You see, my oil tanker had slowed almost to a crawl and it started to drift. I didn’t realize that I had to make my own course at that point. Luckily for me, I started making some small corrections. It took me fourteen years to get my masters degree, but I did it. And then, once my ship was set on course, I got another masters degree in just two more years and three summers—going to school part time.
My mother in law didn’t start going to college until she was 36; by the time she was done, she had a doctorate and was vice-president of the school where I work. (Luckily she’s retired now.)
So what’s next for you? I hope to challenge you to continue, if not in school in any other project. Keep making corrections.
I know there are obstacles ahead of you, deep and difficult chasms to cross and tough terrain to navigate through. I know. Some men are naturally born to be warriors. Maybe that’s one of the reasons you are here. Inside you is the drive to be the alpha dog, to demand and get respect, to push to get what you want when you want it. It comes with the genetics that once again is part of our past going way back. But the ways of the hunter warrior don’t work too well in modern times.
Who are the alpha dogs today? Well, Bill Gates of Microsoft and Warren Buffet are among the wealthiest men in the world, yet to meet them you might think they were Episcopalian ministers. Barack Obama is now the most powerful man on earth, but he never raises his voice. Sure. Soft guys all of them. But brainy, educated, and restrained. So one of the challenges you face is to learn to tame yourself, to learn self-control and discipline. Become a disciple to channeling your energy into learning and thought instead of feeling and action.
Another barrier to achievement is the simpler problem of forgetting. If I could only remember why I’m doing what I’m doing, I would have written ten books by now. But I’m a victim of my own tendency to distraction, and much of my time is just for my own amusement. It doesn’t take me anywhere. Someone wise and famous once pointed out to me that the only thing we have the least chance of controlling is the contents of our own thoughts. And even then, it’s pretty tough.

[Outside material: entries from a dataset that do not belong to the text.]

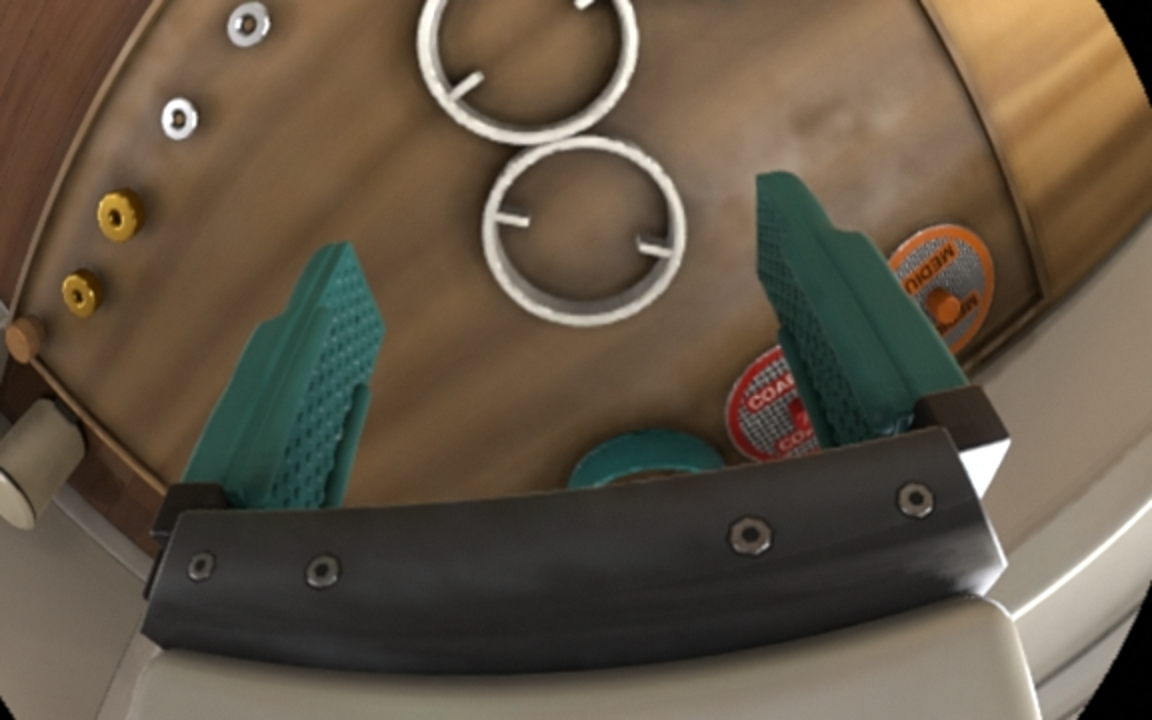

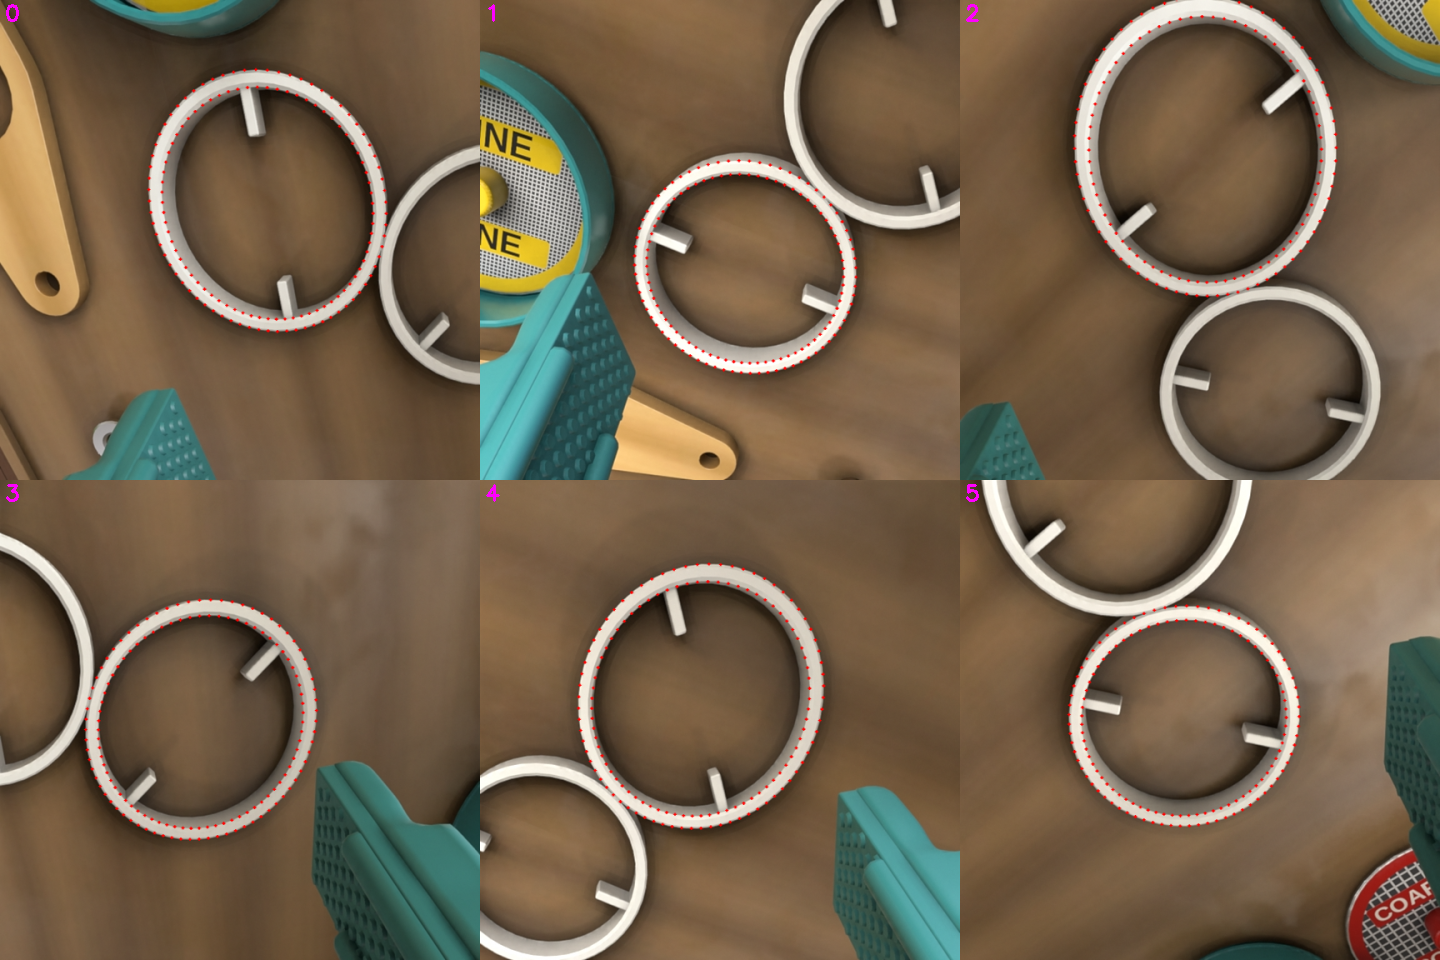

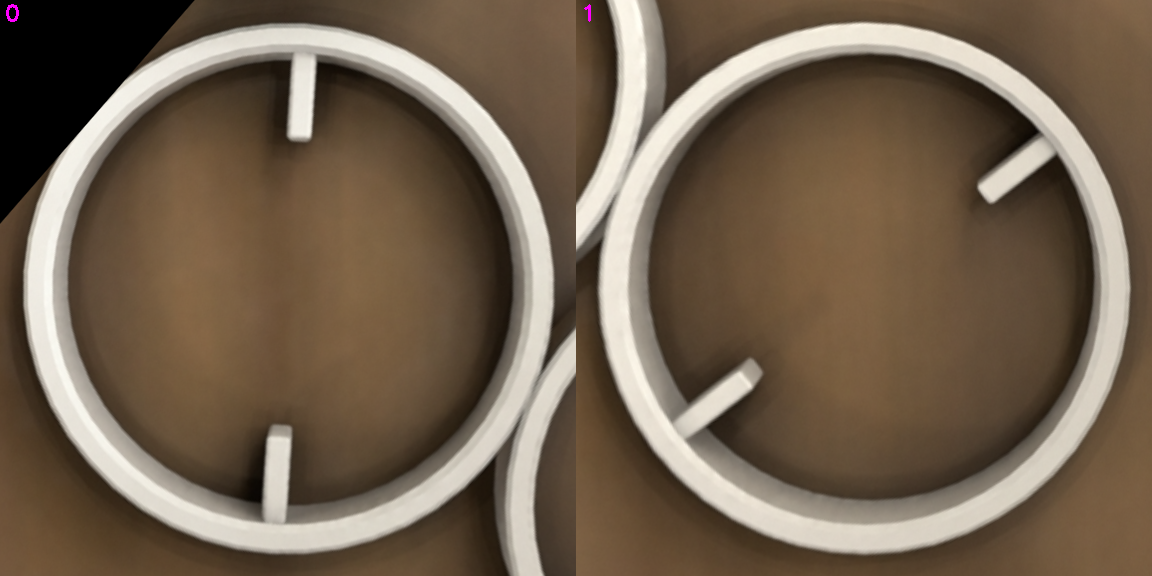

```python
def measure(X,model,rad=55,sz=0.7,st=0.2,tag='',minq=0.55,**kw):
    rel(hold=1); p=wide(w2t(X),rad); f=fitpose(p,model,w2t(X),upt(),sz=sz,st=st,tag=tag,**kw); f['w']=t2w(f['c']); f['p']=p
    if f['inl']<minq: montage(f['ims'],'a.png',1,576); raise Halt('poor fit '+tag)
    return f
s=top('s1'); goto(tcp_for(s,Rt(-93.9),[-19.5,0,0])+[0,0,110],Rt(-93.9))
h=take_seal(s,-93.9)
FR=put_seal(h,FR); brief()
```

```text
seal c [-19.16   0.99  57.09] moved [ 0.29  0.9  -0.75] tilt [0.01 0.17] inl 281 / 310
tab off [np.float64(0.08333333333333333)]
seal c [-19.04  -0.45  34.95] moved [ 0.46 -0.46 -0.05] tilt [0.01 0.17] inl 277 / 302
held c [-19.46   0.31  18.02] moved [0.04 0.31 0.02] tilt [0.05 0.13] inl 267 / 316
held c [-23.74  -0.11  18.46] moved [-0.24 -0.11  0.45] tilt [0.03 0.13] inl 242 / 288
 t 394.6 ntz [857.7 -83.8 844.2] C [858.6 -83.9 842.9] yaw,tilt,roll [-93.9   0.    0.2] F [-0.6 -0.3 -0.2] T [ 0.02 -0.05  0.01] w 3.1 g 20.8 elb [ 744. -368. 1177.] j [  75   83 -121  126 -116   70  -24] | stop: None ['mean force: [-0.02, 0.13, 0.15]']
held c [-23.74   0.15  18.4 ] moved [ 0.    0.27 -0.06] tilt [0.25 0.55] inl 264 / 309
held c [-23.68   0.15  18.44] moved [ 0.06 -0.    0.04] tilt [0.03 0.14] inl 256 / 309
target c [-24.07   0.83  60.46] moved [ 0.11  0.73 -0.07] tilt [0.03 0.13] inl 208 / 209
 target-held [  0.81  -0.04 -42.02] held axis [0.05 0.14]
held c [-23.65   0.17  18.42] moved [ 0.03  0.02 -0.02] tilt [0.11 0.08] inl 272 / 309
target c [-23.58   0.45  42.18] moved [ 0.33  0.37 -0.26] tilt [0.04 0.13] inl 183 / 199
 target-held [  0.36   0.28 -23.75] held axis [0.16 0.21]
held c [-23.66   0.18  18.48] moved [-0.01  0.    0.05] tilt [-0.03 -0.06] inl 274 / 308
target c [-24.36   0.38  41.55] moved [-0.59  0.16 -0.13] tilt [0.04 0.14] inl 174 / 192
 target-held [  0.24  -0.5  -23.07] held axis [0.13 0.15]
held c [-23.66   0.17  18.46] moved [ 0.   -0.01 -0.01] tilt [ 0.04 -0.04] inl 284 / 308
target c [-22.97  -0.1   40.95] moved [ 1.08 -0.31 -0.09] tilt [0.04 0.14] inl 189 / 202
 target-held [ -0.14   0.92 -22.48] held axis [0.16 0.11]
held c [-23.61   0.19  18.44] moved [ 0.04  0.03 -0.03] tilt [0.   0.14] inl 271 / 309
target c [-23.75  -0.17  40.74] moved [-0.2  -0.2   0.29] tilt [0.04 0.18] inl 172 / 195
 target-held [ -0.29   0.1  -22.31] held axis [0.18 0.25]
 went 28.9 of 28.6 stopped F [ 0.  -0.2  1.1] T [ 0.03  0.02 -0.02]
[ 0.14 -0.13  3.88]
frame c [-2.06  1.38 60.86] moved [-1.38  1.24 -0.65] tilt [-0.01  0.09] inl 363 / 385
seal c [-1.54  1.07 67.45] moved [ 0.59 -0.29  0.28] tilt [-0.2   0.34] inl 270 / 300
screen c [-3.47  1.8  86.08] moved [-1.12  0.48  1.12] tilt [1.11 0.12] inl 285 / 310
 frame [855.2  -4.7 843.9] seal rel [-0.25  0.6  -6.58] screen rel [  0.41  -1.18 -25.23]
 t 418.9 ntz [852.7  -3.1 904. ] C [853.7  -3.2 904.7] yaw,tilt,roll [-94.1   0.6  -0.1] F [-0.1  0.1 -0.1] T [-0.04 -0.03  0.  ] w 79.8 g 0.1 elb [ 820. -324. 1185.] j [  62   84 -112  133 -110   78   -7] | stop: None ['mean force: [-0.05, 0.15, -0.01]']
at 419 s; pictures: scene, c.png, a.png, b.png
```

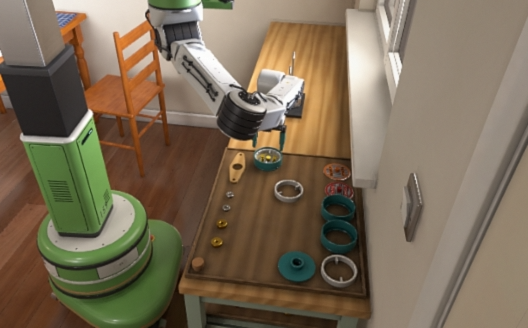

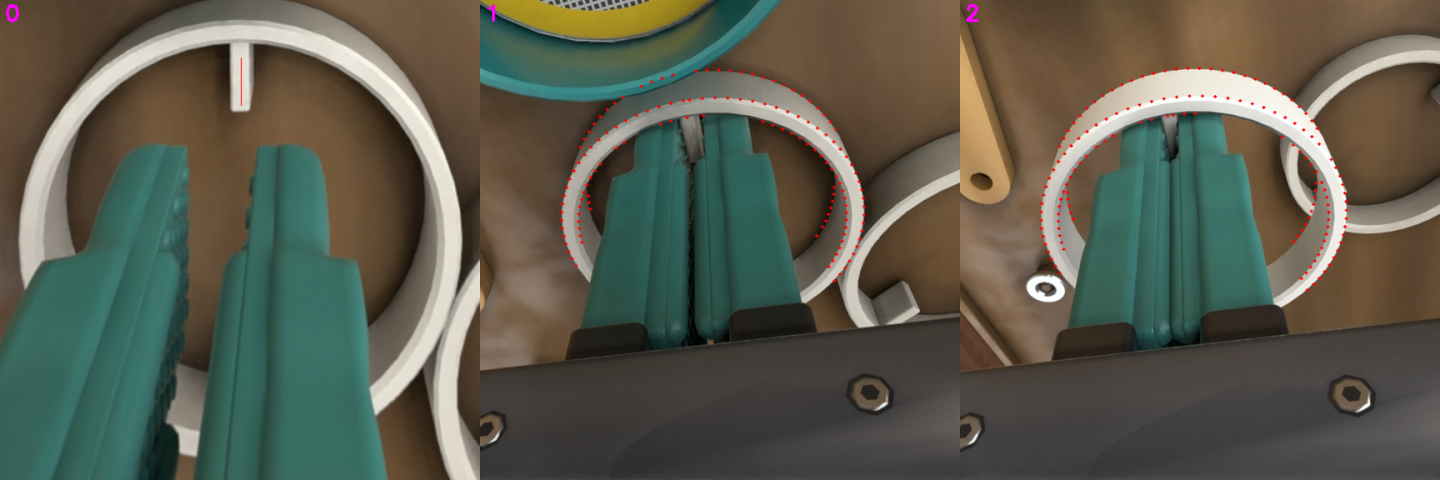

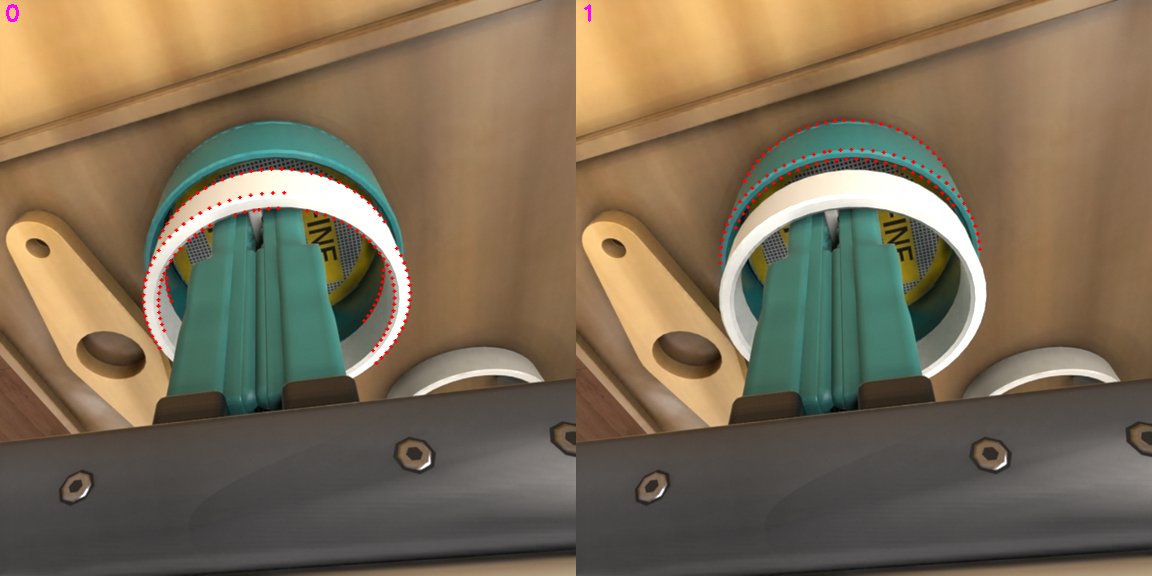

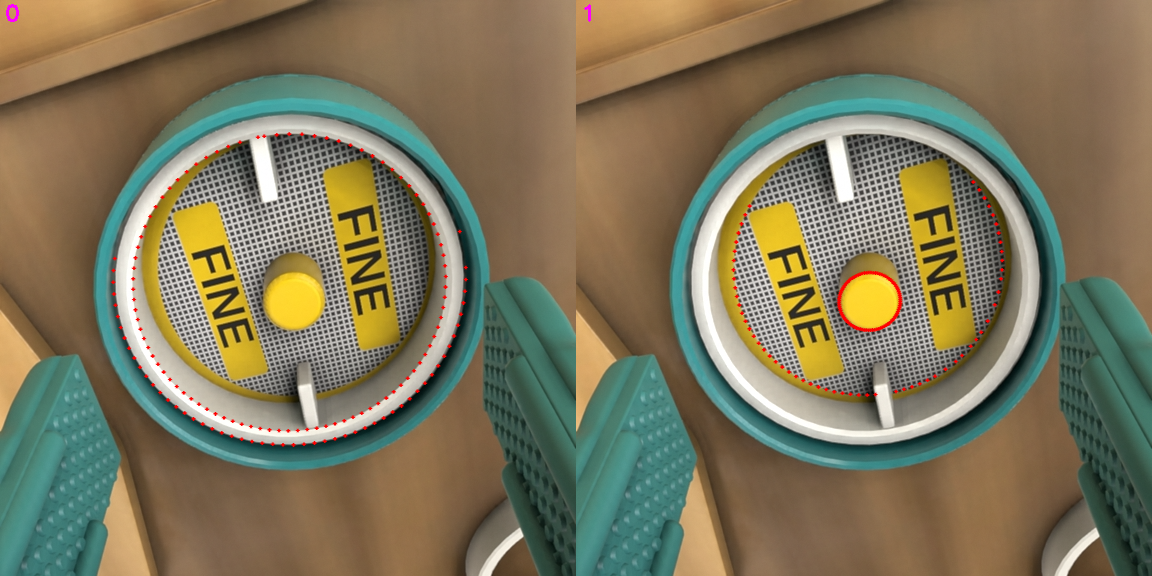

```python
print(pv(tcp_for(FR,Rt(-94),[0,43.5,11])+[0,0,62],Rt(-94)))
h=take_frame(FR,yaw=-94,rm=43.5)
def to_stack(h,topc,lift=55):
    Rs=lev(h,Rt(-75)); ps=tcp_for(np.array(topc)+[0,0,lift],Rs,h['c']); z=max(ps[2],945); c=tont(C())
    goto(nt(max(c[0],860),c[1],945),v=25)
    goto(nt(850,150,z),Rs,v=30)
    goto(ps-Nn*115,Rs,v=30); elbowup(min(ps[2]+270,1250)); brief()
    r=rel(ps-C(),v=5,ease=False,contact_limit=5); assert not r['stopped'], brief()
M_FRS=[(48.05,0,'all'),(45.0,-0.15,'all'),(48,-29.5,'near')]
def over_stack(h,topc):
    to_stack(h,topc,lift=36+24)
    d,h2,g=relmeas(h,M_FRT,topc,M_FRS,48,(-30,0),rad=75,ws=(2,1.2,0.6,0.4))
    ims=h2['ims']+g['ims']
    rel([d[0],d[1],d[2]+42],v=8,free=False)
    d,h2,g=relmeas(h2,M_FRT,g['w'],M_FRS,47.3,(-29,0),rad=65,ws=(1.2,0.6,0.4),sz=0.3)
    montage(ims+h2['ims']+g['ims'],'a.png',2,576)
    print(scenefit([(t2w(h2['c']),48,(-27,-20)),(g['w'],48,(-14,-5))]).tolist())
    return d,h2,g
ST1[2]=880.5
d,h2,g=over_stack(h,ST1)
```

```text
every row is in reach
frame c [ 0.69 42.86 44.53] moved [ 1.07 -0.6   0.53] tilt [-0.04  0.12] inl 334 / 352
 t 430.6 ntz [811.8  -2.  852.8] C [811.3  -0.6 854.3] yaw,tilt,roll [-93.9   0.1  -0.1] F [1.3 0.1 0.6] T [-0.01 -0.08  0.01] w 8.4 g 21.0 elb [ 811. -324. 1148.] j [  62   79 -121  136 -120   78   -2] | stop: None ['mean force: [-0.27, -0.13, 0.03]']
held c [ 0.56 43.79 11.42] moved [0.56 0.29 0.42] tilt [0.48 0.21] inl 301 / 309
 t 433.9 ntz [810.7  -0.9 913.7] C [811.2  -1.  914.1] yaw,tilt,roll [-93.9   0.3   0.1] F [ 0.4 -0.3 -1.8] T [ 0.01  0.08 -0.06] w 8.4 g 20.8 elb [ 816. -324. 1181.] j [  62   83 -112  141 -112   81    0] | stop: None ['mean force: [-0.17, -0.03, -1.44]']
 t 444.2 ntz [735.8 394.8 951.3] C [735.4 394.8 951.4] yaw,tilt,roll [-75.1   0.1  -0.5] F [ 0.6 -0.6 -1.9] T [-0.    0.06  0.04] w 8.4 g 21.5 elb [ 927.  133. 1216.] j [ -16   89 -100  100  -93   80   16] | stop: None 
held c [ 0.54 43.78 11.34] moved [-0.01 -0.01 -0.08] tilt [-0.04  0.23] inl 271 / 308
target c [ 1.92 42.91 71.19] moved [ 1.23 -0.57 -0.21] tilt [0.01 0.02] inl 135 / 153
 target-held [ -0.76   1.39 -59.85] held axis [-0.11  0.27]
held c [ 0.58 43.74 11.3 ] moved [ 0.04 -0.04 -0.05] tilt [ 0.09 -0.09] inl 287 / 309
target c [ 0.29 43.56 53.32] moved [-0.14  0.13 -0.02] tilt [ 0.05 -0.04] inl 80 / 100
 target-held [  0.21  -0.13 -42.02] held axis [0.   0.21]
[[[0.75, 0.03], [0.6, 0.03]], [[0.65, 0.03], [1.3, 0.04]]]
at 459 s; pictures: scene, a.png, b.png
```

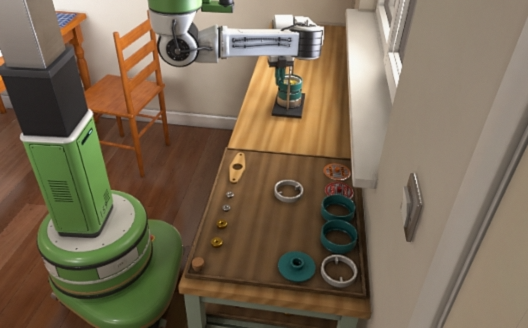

We constantly forget what we’re supposed to be doing. And so all of us need reminders of our goals and our dreams and our purposes. One way I try to monitor the way I spend my time and the content of my mind is to ask myself—what did I do today that moved me forward in life? Was I proud to have watched the whole Chargers game. Well, actually I was prouder of having mowed my lawn or planted my garden or hugged my wife. Was I proud of getting frustrated with my students because they come to class unprepared. Well, I was prouder when I kept my good humor and saw that they were paying attention.
Paying attention—that’s work. And once again, that’s why we’re honoring you today. Making the decision of where you’re going to move that power of yours, your attention, to a higher purpose, that’s big. That’s good, that’s great.
So watch out for the warrior in you and the distracted part of you. Challenge yourself now with another project. Start up with community college and get an Associates degree. One step at a time. If school is not for you, pick something else. Write it down, put it on your wall, tell a friend, tell your loved ones what you want to accomplish. Create a group of allies to help you remember your purpose.
You’ve made a correction in the direction in the giant oil tanker that is you. One notch in the compass at a time, and keep that mojo working.